Da un plateau rouge si erge, si frange, ci adesca. Zattera della Medusa, ci barcamena dove non sa, senza pilota che se stessa, catafratta, calafata, scoscesa. Non bella ma dei dolori che portano lontano balia, culla cresciuta nella montagna, allerta del vento, sentinella che pesa e affila la nottata.
Non l'avete notata? Non avete prenotato per l'imbarco? Prenotatevi, ma dal vivo, c'è pasto per tutti nei suoi corpi intagliati. Di Sangregorio scultura assurda, immanentissima. Undecima fatica di Ercole, rimorso di Adelchi e ripudio della dolce Ermengarda. Desiderio allo stato impuro, che scardina chi la guarda. Rossa di Persia, in corpore brucia di classicità deviata, le vene rotte senza vergogna. Barbarica, offre la fuga dei nomadi e la rubrica della nascita, dal nero alla luce.

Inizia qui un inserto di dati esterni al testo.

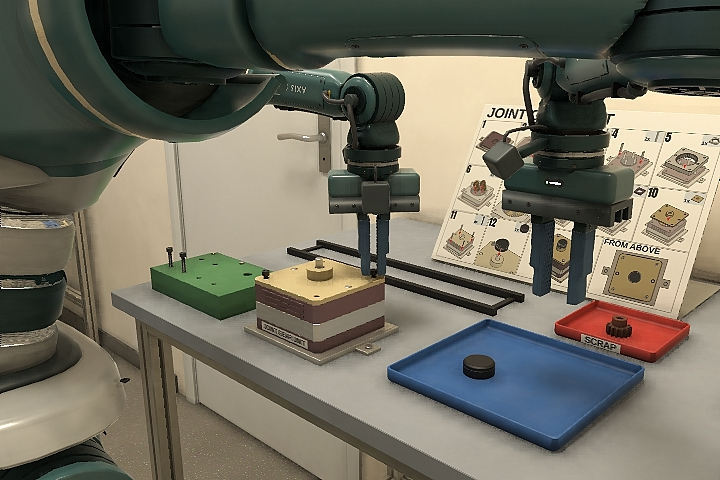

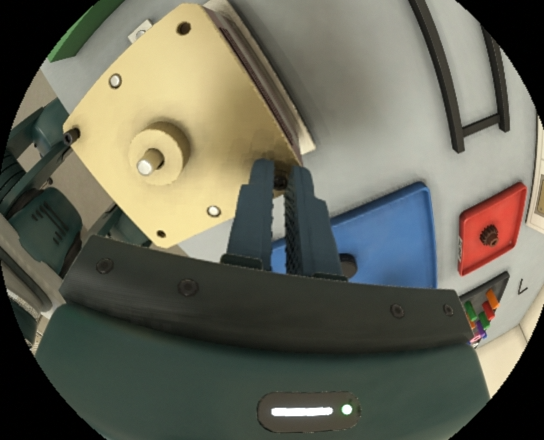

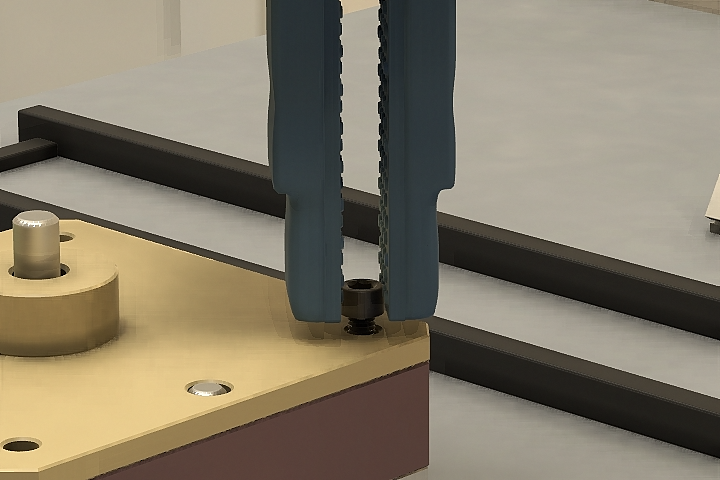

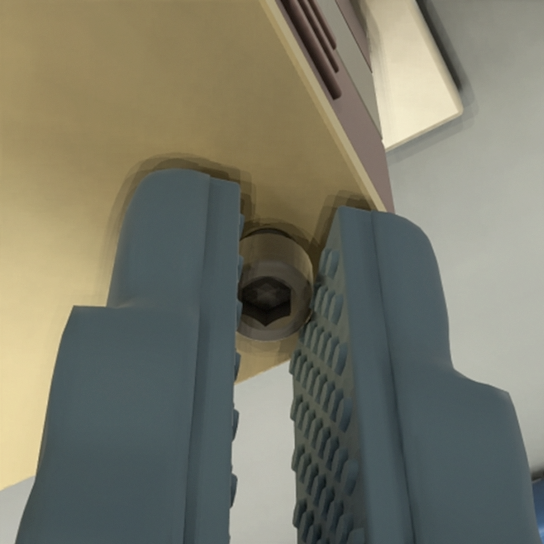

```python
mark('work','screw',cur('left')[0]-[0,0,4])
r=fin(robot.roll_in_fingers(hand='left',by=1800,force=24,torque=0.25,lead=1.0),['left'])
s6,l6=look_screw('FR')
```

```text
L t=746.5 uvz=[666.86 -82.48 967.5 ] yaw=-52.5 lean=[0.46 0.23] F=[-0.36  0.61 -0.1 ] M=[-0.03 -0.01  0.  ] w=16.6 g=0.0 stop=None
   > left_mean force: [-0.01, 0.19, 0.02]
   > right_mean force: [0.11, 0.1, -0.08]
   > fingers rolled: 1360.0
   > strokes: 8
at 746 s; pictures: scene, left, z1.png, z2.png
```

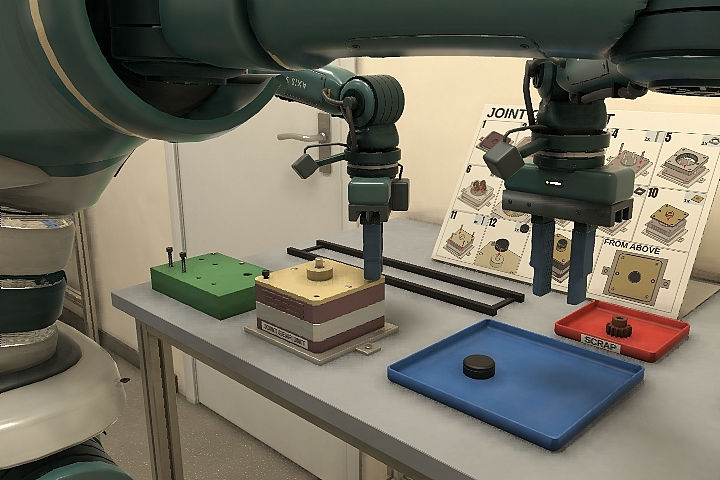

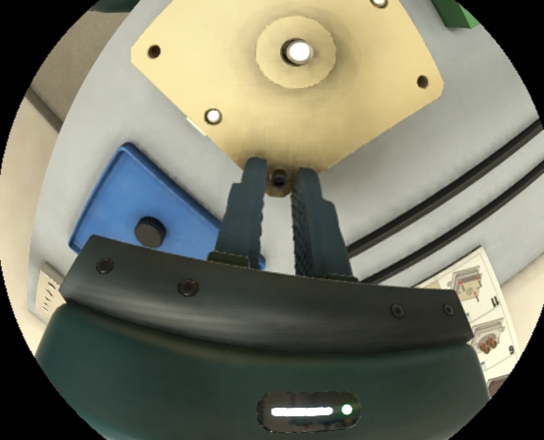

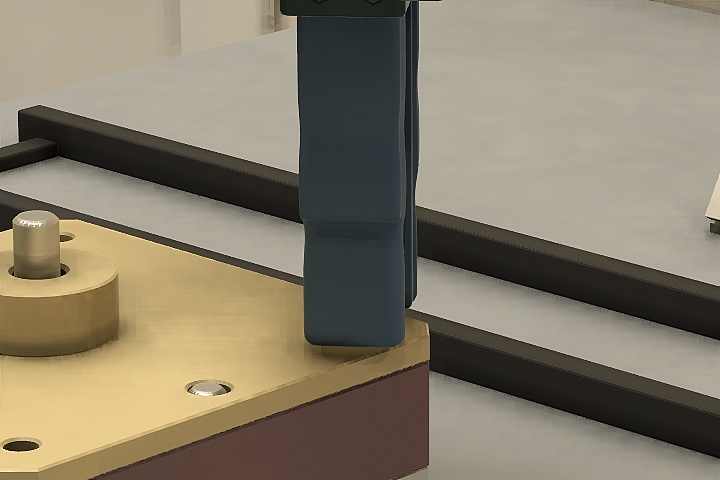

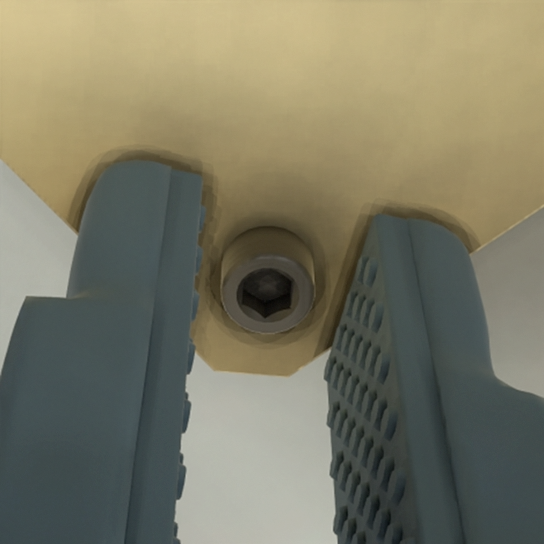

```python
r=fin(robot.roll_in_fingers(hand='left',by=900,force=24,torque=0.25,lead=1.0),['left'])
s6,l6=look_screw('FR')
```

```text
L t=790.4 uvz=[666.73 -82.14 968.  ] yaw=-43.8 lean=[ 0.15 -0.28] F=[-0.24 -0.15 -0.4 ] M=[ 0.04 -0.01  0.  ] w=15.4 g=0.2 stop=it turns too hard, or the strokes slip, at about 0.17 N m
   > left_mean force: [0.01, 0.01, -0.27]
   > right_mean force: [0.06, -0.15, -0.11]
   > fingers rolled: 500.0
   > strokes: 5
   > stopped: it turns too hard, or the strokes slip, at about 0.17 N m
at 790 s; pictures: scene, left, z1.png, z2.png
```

Oracolo di legno e pietra, gravido di sogni e segni.
Antimateria. Spaccata la rotta, naviga con tremore, attraverso la sincope del tempo. E canta dal fondo, Sirena celtica, e affonda le statue del mondo mentre tutto il verde d'intorno impallida, i flutti salgono.
E parla quando non deve e sposa il gelo, il sole e la neve e penetra e si fa penetrare con grida al cielo.
Arca dei folli, pazza d'amore per il fiume Ticino, dove vai? Dove stai? Nel parterre della Provincia, Longobarda, a tastare con le tue membra vive il sesso il trono e la morte di ciascuno.